= Josateki Vula =

Fijian politician

Josateki Vula is a former Fijian politician, who served in the House of Representatives from 2001 to 2006. He represented the Bua Fijian Communal Constituency, which he won for the Conservative Alliance (CAMV) in the parliamentary election of September 2001, defeating the incumbent Mitieli Bulanauca of the Soqosoqo Duavata ni Lewenivanua Party (SDL). He was the only Conservative Alliance MP who had not been charged over the 2000 Fijian coup d'état.

Vula took a vocal stand against what he saw as interference in the political process by the military. On 6 December 2004, he criticized the Military Commander, Commodore Frank Bainimarama, for allegedly trying to influence the appointment of a new Vice-President to replace Ratu Jope Seniloli, who had resigned in the wake of his imprisonment on charges related to the Fiji coup of 2000. Vula told the Fiji Sun that if Bainimarama wanted political power, he ought to resign from the military and join a political party.

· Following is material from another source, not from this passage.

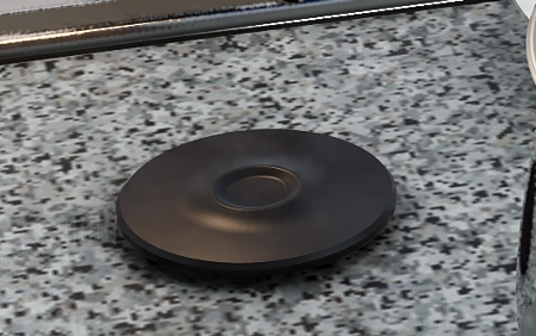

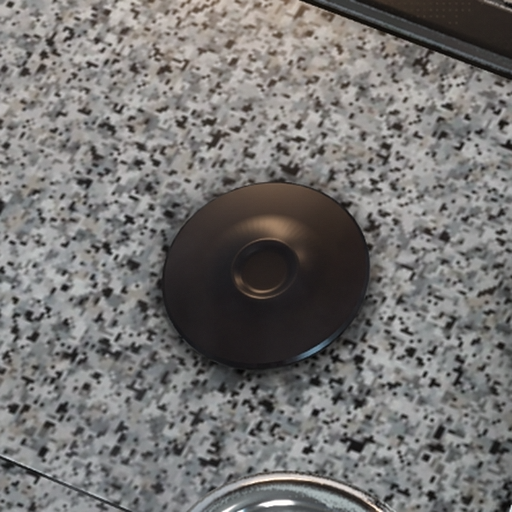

Vula refused to join the Soqosoqo Duavata ni Lewenivanua (SDL) Party, into which the CAMV decided to merge in February 2006 and contested the 2006 Fijian general election held on 6–13 May as an independent candidate. His bid was unsuccessful, attracting only 146 votes out of more than 5,000 votes cast, and the seat returned to his predecessor, Mitieli Bulanauca.